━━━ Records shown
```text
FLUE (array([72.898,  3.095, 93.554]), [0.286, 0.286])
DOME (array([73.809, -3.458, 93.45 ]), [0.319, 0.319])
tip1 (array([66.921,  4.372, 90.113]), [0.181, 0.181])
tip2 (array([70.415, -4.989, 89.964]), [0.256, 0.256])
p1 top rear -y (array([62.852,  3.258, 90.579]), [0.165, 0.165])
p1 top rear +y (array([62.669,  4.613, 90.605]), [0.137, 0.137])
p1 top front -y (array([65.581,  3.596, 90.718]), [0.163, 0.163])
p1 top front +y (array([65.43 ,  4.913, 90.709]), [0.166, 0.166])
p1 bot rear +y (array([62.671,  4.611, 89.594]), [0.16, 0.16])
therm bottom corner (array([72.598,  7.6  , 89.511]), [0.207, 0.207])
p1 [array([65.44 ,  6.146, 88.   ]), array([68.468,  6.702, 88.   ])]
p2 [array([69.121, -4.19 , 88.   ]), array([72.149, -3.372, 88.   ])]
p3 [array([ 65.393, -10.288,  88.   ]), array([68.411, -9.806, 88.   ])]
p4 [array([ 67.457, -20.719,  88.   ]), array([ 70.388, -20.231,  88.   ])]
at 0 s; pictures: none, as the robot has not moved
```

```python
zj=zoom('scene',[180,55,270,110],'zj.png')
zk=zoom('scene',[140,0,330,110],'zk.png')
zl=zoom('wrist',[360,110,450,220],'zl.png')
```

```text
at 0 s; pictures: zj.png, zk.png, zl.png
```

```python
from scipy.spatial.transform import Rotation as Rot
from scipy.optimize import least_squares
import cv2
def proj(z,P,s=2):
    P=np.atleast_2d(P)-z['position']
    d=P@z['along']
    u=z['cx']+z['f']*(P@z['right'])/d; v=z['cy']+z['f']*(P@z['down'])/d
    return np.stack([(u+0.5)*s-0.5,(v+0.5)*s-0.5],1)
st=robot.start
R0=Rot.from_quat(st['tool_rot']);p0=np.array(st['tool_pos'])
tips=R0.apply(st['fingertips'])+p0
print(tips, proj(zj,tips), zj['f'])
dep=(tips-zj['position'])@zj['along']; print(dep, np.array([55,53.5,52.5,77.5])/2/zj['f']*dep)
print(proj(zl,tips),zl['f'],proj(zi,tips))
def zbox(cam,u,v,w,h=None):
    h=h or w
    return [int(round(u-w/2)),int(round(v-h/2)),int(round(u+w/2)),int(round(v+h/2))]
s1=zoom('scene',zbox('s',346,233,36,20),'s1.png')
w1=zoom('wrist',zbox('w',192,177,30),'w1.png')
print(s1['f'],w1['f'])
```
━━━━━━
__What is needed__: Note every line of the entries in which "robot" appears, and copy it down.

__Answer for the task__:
at 0 s; pictures: none, as the robot has not moved
st=robot.start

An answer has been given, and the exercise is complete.